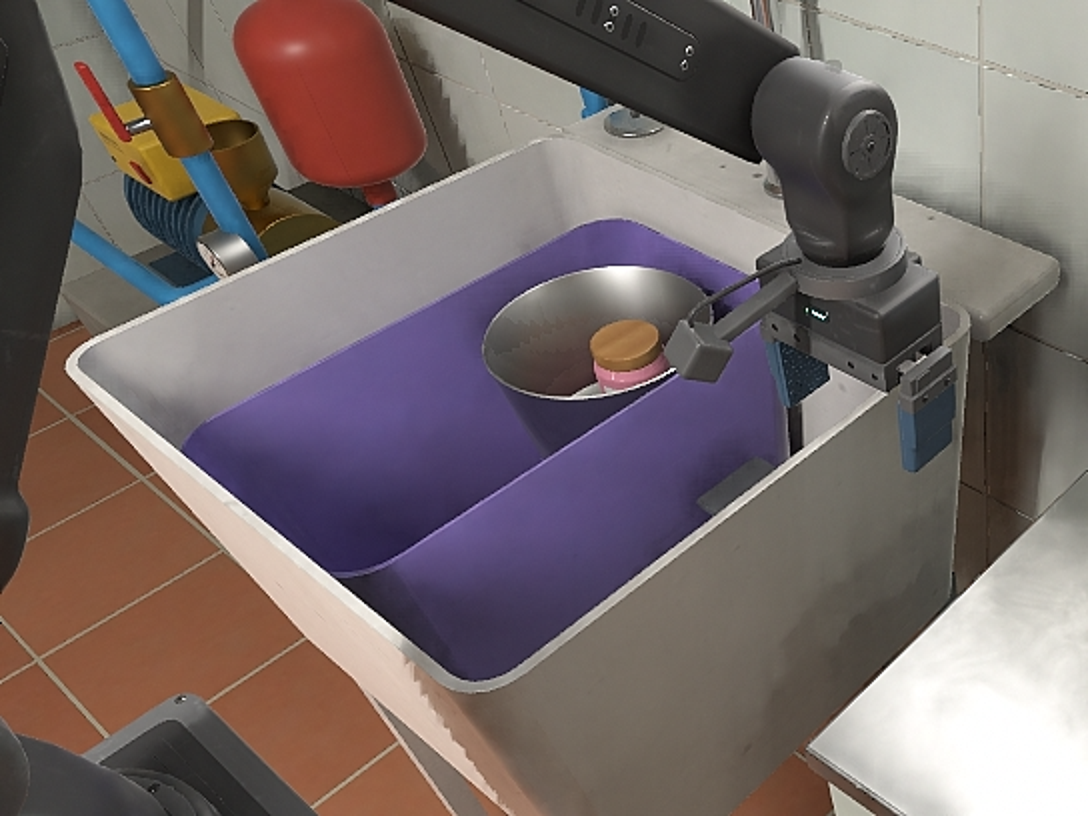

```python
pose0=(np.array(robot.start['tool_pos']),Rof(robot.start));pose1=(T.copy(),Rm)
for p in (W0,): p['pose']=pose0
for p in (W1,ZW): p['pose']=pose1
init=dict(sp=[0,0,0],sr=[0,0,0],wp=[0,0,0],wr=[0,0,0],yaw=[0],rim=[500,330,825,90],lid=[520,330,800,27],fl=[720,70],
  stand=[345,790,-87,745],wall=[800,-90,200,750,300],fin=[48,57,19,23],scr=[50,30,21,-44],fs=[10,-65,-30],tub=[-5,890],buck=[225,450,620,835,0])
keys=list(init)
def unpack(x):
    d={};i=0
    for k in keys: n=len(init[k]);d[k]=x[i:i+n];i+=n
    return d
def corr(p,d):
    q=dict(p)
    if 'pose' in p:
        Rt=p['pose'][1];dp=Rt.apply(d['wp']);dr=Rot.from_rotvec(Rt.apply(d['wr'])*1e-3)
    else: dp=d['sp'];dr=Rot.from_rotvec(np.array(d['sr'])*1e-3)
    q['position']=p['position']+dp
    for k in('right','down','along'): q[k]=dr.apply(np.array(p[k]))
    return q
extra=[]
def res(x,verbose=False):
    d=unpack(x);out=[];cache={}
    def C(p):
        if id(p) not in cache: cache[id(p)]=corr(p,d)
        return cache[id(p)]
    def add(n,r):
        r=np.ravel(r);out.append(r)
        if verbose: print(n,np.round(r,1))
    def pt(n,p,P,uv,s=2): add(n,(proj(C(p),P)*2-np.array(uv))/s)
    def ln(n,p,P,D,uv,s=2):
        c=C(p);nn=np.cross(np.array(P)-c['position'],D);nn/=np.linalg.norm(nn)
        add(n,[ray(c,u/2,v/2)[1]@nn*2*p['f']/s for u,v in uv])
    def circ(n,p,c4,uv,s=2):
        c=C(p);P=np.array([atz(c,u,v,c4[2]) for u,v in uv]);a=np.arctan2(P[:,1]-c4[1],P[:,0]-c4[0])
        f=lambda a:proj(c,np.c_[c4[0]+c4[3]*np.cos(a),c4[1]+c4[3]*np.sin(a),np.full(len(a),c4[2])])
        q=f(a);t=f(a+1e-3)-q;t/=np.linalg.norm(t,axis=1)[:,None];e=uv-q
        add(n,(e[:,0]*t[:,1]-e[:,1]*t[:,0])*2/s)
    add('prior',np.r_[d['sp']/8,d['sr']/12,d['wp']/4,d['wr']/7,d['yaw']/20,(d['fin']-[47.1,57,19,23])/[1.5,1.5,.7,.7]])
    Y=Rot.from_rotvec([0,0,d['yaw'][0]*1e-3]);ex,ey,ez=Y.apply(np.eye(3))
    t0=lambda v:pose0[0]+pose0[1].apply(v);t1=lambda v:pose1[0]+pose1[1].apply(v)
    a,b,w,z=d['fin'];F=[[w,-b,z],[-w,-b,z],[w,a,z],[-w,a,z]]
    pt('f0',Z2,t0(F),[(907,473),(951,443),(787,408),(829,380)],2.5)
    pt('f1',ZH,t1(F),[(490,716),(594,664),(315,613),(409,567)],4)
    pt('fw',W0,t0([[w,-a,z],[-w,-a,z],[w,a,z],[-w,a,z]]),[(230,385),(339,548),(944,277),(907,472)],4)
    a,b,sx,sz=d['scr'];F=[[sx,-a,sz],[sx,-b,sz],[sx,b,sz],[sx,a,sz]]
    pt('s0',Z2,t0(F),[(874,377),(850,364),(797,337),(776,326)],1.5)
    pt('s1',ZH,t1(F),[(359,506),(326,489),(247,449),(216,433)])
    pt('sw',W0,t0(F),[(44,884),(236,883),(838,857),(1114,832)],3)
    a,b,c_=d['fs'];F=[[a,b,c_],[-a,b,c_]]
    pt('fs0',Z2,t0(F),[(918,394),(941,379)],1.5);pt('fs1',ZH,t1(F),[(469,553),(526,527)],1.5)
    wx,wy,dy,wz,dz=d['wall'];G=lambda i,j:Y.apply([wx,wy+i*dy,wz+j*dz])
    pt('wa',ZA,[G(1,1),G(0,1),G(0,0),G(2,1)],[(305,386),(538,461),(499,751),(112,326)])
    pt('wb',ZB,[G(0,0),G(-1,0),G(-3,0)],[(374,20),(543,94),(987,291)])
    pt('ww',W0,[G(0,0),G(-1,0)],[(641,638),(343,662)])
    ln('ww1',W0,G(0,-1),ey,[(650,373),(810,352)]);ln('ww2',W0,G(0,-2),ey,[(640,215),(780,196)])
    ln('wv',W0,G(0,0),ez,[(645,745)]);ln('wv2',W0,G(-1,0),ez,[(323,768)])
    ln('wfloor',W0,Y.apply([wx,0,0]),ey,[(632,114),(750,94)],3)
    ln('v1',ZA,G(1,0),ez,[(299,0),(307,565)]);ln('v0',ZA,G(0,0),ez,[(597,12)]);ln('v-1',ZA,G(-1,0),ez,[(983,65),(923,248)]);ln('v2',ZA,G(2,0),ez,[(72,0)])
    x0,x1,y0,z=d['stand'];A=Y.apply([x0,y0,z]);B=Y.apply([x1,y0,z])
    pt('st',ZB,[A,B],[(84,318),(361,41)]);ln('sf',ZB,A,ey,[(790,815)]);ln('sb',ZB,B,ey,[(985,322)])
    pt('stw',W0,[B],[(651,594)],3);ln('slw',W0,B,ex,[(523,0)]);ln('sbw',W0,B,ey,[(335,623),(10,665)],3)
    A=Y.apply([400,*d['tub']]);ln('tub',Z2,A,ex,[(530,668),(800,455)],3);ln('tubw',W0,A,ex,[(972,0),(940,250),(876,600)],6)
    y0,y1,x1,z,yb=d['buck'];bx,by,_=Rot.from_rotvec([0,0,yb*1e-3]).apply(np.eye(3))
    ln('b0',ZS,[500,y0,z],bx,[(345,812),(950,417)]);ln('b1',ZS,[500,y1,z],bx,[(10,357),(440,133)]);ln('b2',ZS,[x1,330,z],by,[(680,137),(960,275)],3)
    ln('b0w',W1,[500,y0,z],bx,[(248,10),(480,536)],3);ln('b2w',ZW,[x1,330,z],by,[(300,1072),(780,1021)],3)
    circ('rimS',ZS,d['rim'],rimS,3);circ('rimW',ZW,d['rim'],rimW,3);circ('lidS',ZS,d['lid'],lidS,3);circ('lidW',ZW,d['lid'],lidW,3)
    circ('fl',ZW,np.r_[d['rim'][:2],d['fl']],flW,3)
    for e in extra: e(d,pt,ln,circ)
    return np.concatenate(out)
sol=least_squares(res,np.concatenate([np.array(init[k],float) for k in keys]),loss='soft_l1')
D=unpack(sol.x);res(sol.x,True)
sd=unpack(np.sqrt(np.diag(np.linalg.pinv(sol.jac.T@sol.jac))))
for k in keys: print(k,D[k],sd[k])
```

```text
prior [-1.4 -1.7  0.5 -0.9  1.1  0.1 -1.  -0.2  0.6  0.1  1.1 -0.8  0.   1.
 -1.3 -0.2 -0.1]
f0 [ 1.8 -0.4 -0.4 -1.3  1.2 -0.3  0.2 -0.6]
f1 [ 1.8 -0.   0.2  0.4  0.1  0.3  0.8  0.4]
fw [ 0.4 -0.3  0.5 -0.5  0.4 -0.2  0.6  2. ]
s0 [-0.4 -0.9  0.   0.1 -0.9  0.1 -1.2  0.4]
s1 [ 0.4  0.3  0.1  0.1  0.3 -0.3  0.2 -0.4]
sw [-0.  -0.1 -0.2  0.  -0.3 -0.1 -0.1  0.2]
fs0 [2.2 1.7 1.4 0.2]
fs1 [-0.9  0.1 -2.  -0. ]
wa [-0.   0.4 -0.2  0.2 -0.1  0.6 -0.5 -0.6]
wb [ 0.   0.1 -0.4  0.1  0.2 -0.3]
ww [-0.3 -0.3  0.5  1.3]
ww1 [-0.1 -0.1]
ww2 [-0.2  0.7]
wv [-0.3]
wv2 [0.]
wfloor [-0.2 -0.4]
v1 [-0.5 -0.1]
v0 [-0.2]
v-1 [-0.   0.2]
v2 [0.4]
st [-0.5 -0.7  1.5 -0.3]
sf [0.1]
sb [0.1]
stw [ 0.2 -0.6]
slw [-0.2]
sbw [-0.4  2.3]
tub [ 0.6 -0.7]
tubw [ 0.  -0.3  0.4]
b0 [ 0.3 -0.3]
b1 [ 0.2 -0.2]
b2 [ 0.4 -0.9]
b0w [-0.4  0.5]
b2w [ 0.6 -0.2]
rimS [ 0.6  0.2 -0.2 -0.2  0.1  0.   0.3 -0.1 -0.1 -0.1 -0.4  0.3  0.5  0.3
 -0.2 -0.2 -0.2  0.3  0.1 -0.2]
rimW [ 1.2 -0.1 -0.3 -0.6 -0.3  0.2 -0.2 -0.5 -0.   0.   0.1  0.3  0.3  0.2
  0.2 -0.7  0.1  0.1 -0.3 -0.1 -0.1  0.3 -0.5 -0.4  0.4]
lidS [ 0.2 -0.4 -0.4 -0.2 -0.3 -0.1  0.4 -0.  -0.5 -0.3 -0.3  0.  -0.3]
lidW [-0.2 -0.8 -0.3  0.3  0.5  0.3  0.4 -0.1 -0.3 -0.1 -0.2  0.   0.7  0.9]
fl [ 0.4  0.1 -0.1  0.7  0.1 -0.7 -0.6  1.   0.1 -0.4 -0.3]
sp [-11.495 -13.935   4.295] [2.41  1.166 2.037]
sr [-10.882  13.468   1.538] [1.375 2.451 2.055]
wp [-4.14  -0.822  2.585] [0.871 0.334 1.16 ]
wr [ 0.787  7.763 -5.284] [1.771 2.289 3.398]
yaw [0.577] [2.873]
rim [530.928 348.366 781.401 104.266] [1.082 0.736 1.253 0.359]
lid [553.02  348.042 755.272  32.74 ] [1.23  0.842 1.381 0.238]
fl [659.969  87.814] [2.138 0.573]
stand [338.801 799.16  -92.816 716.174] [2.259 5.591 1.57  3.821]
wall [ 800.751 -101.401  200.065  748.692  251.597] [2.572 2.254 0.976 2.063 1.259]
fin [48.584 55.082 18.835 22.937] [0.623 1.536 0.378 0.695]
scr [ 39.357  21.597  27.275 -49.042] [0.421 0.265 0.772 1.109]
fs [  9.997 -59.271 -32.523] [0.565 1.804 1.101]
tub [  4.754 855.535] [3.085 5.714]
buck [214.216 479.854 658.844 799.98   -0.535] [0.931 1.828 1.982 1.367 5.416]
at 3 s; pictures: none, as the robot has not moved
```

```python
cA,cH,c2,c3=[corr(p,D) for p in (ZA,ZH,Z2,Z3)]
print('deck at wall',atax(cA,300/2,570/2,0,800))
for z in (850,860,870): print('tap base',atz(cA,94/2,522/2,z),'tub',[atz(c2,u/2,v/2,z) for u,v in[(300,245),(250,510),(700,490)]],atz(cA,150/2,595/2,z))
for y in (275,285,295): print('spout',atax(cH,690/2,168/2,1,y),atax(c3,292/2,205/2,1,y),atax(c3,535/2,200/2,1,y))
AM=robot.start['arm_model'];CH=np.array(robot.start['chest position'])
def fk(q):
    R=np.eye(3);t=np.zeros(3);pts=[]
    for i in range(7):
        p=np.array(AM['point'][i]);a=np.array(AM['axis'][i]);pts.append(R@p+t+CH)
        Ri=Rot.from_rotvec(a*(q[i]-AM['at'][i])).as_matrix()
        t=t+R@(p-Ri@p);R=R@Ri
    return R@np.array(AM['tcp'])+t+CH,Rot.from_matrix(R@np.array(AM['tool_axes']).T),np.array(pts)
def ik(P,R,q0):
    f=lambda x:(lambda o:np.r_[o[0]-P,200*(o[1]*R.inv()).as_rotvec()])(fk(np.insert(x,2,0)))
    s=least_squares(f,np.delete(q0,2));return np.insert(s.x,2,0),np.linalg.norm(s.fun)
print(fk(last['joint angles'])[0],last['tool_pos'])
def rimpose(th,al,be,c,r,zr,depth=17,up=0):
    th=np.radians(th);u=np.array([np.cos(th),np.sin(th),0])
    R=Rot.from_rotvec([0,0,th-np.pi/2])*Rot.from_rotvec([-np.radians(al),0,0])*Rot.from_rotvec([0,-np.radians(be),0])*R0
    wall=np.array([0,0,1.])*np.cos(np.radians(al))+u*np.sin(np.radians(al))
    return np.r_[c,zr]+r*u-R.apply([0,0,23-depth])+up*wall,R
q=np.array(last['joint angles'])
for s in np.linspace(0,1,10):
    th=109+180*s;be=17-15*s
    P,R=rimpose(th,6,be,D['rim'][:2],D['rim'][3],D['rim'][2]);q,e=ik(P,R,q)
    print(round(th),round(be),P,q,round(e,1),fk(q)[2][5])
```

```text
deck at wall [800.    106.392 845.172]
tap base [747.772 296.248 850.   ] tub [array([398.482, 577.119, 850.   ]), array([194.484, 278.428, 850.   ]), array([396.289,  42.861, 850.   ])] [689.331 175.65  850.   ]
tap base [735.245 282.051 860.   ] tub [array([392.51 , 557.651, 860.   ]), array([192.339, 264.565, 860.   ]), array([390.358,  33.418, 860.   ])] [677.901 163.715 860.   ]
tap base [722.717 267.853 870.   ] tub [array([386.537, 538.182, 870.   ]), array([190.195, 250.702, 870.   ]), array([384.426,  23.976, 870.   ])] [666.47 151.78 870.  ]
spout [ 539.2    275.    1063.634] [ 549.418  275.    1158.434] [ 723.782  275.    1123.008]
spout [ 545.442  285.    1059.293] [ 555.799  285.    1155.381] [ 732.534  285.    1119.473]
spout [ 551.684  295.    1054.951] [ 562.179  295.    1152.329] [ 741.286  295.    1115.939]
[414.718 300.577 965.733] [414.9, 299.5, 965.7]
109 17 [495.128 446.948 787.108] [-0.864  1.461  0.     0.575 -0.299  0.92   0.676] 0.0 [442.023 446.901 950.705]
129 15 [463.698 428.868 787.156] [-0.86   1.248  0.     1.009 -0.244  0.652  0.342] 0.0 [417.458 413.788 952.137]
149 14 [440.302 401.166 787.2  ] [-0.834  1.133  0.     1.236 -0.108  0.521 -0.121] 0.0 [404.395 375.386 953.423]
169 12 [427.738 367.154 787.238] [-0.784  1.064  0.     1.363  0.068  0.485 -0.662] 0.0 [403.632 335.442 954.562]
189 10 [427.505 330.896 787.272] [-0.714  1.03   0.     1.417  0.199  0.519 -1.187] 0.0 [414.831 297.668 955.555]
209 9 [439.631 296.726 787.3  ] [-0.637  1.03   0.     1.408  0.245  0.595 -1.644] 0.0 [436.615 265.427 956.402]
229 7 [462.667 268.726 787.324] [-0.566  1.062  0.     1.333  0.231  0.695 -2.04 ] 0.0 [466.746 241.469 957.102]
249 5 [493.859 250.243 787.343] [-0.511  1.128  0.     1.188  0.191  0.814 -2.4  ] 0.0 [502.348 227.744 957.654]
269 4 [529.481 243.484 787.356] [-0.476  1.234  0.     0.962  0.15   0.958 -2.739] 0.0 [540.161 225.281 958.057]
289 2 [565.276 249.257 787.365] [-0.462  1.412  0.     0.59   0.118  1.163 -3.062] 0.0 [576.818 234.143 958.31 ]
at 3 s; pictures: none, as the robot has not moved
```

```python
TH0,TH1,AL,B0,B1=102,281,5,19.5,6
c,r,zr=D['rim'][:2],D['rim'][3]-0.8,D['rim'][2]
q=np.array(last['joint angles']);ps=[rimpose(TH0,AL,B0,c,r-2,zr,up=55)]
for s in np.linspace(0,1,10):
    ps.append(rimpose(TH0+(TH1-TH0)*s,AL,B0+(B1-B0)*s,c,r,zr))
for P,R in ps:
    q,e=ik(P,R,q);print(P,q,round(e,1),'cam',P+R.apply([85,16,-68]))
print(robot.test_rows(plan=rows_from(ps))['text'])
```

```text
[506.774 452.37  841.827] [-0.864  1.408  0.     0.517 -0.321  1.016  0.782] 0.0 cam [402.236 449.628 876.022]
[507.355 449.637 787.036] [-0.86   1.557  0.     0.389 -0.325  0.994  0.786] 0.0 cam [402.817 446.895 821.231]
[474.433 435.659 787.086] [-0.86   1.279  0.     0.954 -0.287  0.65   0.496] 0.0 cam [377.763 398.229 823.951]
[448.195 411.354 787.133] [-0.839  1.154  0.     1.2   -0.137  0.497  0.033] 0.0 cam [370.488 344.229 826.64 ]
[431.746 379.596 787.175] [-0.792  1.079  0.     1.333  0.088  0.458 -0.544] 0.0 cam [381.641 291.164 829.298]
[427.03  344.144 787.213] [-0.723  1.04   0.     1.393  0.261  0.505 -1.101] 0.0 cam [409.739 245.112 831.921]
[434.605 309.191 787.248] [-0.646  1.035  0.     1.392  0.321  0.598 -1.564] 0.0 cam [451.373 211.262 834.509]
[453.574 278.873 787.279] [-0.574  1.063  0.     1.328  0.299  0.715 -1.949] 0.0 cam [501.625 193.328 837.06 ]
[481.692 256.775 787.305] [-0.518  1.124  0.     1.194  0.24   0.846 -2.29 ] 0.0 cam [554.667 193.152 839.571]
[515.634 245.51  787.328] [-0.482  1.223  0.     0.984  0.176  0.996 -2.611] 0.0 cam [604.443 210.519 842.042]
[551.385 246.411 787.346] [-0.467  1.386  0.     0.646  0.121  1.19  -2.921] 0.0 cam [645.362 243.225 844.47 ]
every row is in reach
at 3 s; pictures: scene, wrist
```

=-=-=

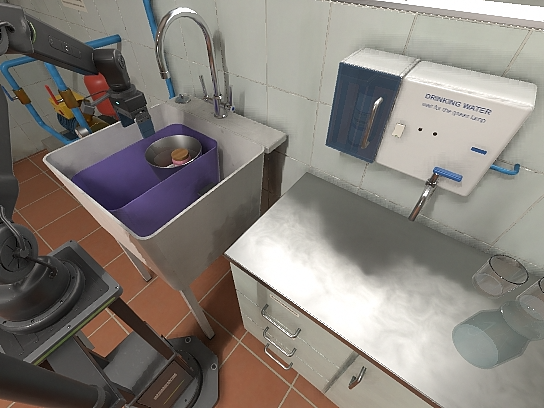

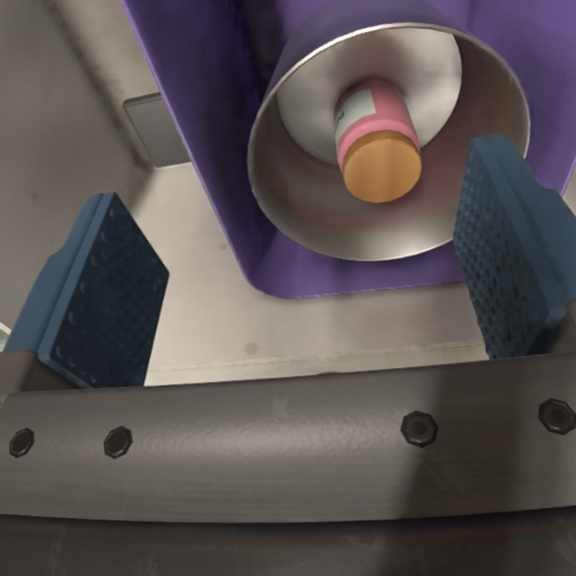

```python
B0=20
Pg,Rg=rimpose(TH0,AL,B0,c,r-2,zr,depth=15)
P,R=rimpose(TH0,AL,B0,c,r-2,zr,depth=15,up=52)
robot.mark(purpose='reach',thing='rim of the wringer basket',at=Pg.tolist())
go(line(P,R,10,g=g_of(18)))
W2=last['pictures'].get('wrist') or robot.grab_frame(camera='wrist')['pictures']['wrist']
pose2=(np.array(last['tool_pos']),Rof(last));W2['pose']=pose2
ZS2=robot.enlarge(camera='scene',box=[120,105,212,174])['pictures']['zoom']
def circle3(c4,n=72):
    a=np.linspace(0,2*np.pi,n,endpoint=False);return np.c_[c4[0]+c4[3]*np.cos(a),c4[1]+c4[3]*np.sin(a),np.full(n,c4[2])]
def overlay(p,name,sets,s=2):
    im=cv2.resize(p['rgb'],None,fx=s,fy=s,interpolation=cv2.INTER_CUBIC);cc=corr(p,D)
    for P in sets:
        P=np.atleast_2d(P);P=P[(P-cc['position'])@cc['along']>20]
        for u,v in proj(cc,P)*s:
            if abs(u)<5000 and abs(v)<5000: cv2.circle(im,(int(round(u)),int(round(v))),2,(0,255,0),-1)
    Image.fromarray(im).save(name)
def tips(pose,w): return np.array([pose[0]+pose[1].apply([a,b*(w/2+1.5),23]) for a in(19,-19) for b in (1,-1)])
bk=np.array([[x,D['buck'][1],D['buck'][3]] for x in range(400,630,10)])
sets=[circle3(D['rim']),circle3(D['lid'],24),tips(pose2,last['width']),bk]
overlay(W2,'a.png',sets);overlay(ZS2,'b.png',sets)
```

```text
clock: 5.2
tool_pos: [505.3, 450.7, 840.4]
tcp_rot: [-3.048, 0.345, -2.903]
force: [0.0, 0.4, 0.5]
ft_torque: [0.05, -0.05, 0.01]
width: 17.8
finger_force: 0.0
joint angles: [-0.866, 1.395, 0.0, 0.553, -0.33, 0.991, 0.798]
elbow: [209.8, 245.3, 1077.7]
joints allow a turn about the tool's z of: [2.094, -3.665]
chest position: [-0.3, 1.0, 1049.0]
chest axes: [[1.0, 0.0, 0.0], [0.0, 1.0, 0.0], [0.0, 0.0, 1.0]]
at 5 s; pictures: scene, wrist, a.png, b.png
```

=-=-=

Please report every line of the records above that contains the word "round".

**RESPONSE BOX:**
        if verbose: print(n,np.round(r,1))
    print(round(th),round(be),P,q,round(e,1),fk(q)[2][5])
    q,e=ik(P,R,q);print(P,q,round(e,1),'cam',P+R.apply([85,16,-68]))
            if abs(u)<5000 and abs(v)<5000: cv2.circle(im,(int(round(u)),int(round(v))),2,(0,255,0),-1)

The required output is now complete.